Kings One of the issues it turned on was the institution of kingship. While some tracts talk of a strong national king, and the division of the island into five provinces, it is fairly evident that by the historical period, marked with the earliest texts, that Ireland was divided into about 150 'tuaths', somewhat reminiscent of Maciavelli's Italy in 'The Prince'. Tommy Makem, the traditional Irish musician, has been quoted as as saying there is evidence that the Brehon Laws in fact formed the foundation of the Magna Carta. There may be some truth to this, since the Brehon Laws certainly were ancient at the time of this early Anglo-Saxon document. If we look at the Magna Carta as a basic limitation on the Kings executive power to legislate and directly affect the judiciary, then the precedent was certainly present in the Brehon Laws. Ireland employed many mechanisms to keep the national and to an extent local law, out of reach of the political leaders. Finally, if we note the singnators to the Magna Carta, were often Irish landowners, such as descendants of Marcher Lords who invaded Ireland, the it is not such a great leap of logic at all.
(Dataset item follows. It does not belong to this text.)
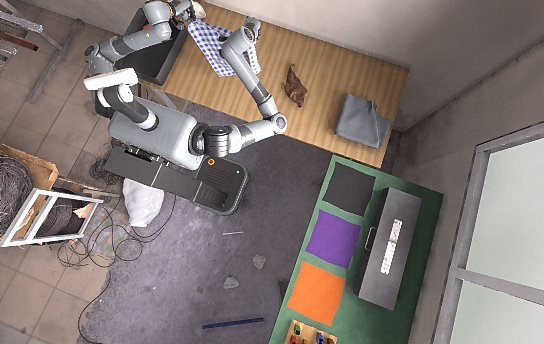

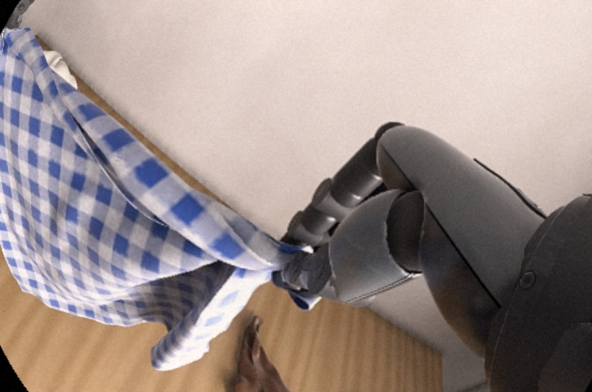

Hospitality and Neighbor Law
Criminal Law Irish law treated all felonies and misdemeanors as civil offenses (or torts, to use modern terminology), i.e., wrongs for which the law prescribed compensation in the form of damages. There was no concept of criminal law, and therefore none of the objects of modern criminal law, such as punishment and retribution, deterrence of would-be wrongdoers or reform of wrongdoers. There is no evidence that the early Irish thought in those terms, and therefore the liability men incurred by wrongdoing was strictly a damage liability, not a punishment or penal liability. There were no crimes against society as such, (with the exception of the betrayal of the tuath to an enemy), only injuries done by individuals to other individuals. One of the targets for the assassination of Irish law by Anglo-Saxons
was the pecuniary fine which was imposed sometimes on the individual
author of a homicide, sometimes on his tribe, the Eric fine. (similar
to the Wehr Geld of the Germans). It represented as evidence of the
slight value attached by these races to human life. Here (it is said)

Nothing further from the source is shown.